I really appreciate the detailed, specific comments on this issue, and multiple points of view. (I could not find the URL in the school paper for that student’s article either, and I tried to find it – with Google, of course.) I was a substitute teacher myself and ran into some problems, and these are documented on these blogs. If you follow the “1st Amendment rights” and “substitute teacher” labels you will find what happened to me. (See esp. June 11, May 12, April 28, Feb 15, Feb. 5 (especially! This one)). Also, if you go to my main “billboushka” blog (see the Blogger Profile) and go to July 25, 26 and 27 2007 (esp July 27) you’ll see more legal details. I think teachers will find this incident provoking. You’ll also find that I have been involved heavily in the political fights about “don’t ask don’t tell” and Internet censorship (COPA), and more recently the Myspace (and “reputation defender”) problem. You may not at first agree with my actions, but if you think about the total context of all these issues I hope you will see what I am getting at. The problem at the high school regarding the “Freedom Writers” text is more about teacher free speech in the classroom; mine was about speech outside the classroom on the Internet in my own space. But in all cases, I run into administrations that live in a sheltered world and “closed culture” that does not welcome “messengers” from the real world (like me, with 31 years of IT) of people who deal with the complexities and “moral ambiguities” in a world where products and ideas are invented and tried and where money must be made.

The Newseum in Washington DC has a major exhibit on school free speech on the 5th Floor. I hope some of you will visit it.
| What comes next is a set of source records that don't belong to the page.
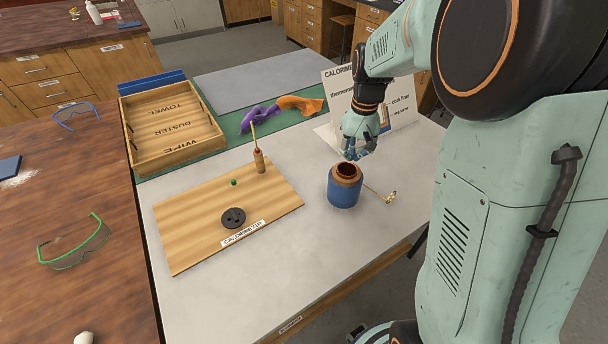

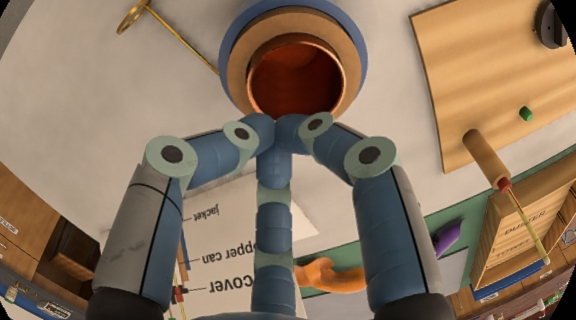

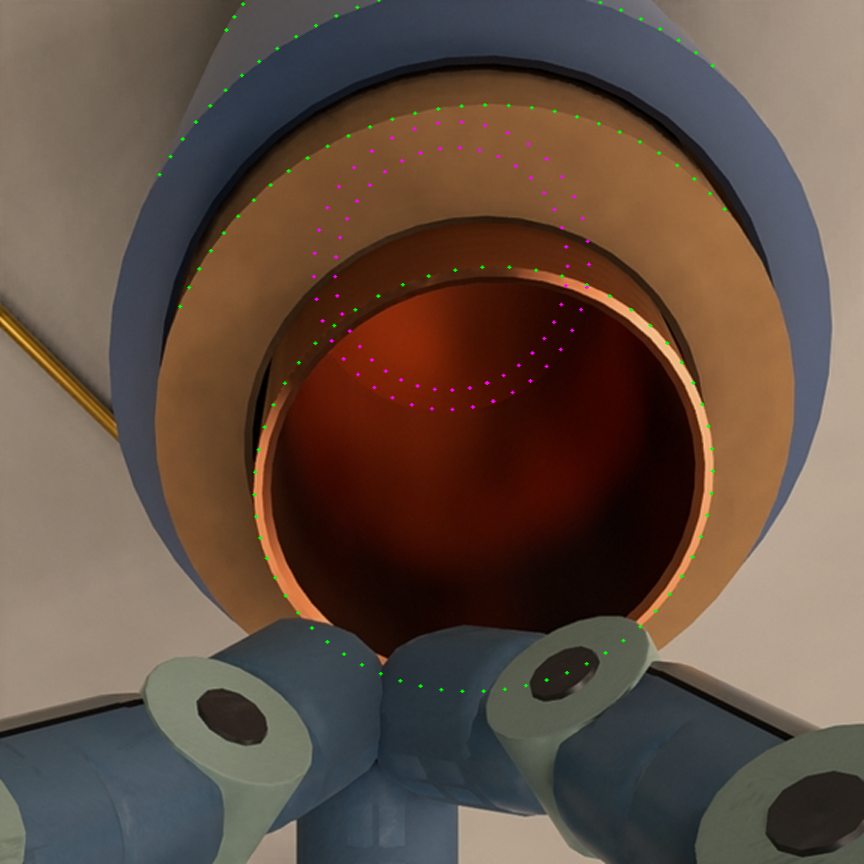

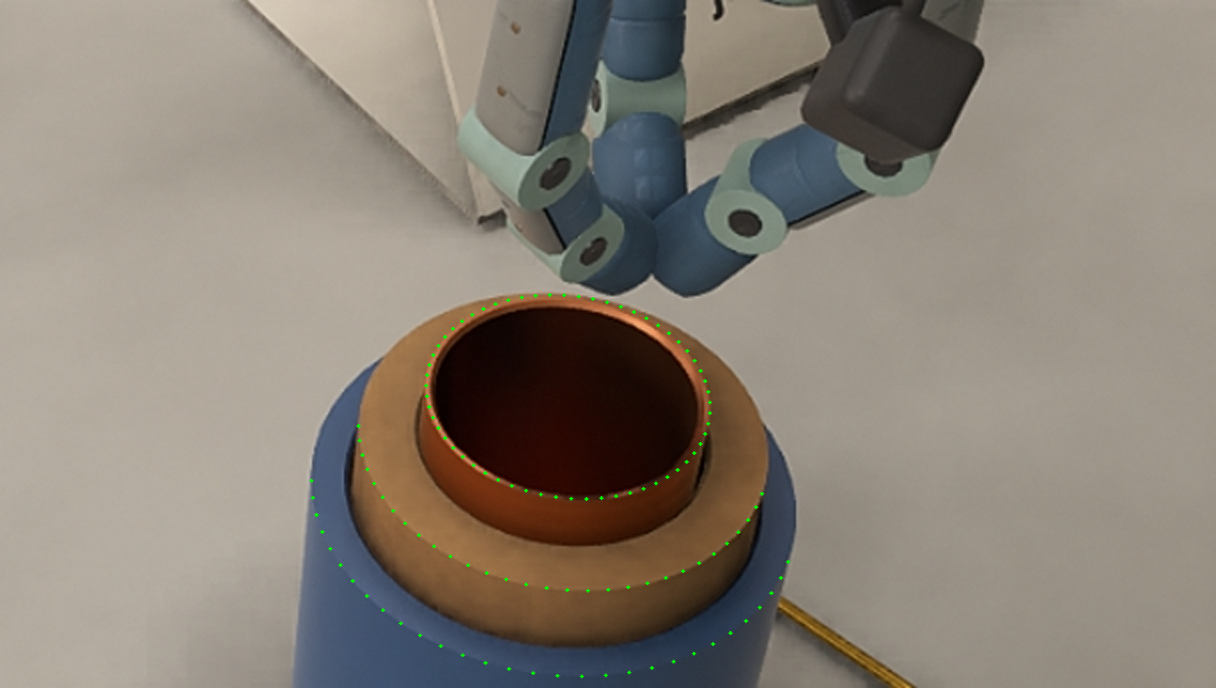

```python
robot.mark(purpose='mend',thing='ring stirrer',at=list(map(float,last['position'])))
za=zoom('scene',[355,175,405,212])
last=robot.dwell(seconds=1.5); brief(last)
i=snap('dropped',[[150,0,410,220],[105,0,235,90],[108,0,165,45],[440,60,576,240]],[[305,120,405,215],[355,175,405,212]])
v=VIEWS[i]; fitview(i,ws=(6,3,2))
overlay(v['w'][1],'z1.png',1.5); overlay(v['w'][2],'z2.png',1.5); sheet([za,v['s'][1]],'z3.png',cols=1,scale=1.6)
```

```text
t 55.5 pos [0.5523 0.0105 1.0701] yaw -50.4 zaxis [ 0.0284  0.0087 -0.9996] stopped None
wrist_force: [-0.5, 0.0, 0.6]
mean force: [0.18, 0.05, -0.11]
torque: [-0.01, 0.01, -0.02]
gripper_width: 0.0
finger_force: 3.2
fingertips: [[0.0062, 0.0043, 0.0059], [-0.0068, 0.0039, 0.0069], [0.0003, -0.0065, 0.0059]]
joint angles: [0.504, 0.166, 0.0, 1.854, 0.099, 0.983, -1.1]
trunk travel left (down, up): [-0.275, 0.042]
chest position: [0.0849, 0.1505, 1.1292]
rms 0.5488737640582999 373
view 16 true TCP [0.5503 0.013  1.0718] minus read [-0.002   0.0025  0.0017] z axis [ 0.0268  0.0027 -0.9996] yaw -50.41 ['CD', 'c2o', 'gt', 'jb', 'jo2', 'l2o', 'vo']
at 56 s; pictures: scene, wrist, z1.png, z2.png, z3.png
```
One other technical point: I’ve had some trouble making Blogger label pick up all the matching past posts (more than 10 at a time). I have another blog on Wordpress to track legal Internet (and free speech) issues http://billboushka.com/wordpress/ and the Wordpress category feature seems to be easier to use (for me at least). Feel free to visit it.

I would have been a good high school math teacher. I think my postings would probably convince you of that.